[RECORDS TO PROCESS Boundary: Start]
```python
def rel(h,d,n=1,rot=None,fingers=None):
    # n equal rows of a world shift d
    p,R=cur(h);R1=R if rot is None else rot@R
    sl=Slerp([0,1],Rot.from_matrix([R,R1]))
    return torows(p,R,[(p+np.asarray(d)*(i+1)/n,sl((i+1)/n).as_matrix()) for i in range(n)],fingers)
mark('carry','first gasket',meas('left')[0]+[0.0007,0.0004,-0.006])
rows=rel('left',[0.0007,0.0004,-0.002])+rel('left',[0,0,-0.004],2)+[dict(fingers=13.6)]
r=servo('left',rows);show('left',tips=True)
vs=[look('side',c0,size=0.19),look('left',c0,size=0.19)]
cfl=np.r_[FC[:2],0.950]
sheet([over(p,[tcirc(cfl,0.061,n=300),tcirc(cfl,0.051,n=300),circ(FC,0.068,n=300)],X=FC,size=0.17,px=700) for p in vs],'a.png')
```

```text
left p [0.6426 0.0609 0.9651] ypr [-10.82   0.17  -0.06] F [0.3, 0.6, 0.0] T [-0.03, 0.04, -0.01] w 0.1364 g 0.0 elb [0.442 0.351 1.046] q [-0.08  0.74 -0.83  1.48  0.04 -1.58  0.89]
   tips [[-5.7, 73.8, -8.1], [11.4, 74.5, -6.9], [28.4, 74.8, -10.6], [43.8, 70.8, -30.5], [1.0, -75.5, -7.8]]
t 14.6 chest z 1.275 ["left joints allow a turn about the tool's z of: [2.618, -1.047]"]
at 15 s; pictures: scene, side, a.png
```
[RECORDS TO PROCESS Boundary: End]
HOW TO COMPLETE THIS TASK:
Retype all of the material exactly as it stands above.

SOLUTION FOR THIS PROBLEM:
```python
def rel(h,d,n=1,rot=None,fingers=None):
    # n equal rows of a world shift d
    p,R=cur(h);R1=R if rot is None else rot@R
    sl=Slerp([0,1],Rot.from_matrix([R,R1]))
    return torows(p,R,[(p+np.asarray(d)*(i+1)/n,sl((i+1)/n).as_matrix()) for i in range(n)],fingers)
mark('carry','first gasket',meas('left')[0]+[0.0007,0.0004,-0.006])
rows=rel('left',[0.0007,0.0004,-0.002])+rel('left',[0,0,-0.004],2)+[dict(fingers=13.6)]
r=servo('left',rows);show('left',tips=True)
vs=[look('side',c0,size=0.19),look('left',c0,size=0.19)]
cfl=np.r_[FC[:2],0.950]
sheet([over(p,[tcirc(cfl,0.061,n=300),tcirc(cfl,0.051,n=300),circ(FC,0.068,n=300)],X=FC,size=0.17,px=700) for p in vs],'a.png')
```

```text
left p [0.6426 0.0609 0.9651] ypr [-10.82   0.17  -0.06] F [0.3, 0.6, 0.0] T [-0.03, 0.04, -0.01] w 0.1364 g 0.0 elb [0.442 0.351 1.046] q [-0.08  0.74 -0.83  1.48  0.04 -1.58  0.89]
   tips [[-5.7, 73.8, -8.1], [11.4, 74.5, -6.9], [28.4, 74.8, -10.6], [43.8, 70.8, -30.5], [1.0, -75.5, -7.8]]
t 14.6 chest z 1.275 ["left joints allow a turn about the tool's z of: [2.618, -1.047]"]
at 15 s; pictures: scene, side, a.png
```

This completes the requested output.